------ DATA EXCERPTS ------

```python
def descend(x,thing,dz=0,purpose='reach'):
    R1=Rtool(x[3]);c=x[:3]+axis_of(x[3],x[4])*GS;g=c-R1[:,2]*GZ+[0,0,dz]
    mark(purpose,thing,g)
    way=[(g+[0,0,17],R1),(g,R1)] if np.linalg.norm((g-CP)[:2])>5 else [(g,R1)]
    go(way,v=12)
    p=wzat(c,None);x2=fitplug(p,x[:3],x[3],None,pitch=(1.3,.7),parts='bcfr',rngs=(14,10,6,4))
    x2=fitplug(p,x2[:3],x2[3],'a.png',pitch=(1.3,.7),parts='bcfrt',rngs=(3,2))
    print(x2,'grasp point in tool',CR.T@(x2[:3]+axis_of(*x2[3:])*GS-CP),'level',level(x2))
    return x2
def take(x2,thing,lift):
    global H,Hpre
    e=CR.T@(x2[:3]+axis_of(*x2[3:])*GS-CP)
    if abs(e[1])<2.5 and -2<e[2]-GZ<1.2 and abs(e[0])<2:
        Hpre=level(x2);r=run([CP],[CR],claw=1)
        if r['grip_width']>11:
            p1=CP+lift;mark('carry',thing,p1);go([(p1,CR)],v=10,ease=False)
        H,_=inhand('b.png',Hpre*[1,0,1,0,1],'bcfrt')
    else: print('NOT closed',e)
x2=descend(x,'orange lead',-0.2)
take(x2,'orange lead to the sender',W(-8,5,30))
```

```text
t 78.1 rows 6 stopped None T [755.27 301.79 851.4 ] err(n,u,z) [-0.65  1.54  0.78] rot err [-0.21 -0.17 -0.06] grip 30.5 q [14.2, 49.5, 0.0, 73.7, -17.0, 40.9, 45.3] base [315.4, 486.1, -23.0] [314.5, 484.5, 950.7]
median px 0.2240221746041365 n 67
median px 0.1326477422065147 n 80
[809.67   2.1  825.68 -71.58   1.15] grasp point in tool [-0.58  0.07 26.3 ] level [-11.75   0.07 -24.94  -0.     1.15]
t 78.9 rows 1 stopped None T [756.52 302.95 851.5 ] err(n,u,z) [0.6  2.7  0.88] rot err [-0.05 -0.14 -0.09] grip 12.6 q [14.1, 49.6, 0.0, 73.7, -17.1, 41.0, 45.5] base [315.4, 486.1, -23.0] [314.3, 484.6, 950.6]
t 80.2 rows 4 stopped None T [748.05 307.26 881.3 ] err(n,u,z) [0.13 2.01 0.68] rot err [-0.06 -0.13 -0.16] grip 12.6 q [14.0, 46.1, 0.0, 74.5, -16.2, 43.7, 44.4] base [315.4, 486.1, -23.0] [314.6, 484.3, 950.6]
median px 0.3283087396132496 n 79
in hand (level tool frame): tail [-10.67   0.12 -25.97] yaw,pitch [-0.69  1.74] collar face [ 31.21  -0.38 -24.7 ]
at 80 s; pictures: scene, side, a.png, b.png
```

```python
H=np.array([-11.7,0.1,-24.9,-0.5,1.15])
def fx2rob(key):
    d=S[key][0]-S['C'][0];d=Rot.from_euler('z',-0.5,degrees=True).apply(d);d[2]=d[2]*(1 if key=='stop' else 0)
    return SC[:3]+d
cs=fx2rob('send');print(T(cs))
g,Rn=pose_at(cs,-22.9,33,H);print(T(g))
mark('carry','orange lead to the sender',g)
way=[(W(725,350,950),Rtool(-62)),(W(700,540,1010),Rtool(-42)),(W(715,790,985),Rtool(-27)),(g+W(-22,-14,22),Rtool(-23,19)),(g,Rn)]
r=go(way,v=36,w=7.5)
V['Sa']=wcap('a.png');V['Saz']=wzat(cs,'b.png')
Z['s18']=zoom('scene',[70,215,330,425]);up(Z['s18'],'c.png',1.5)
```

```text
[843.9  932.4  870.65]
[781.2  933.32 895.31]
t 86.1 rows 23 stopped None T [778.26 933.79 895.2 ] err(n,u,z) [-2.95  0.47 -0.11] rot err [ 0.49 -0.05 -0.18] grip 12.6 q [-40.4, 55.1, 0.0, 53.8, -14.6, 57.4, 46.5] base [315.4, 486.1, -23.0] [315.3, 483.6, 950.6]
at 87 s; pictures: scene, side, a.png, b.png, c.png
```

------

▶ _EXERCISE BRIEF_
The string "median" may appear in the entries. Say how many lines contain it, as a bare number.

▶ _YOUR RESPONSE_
3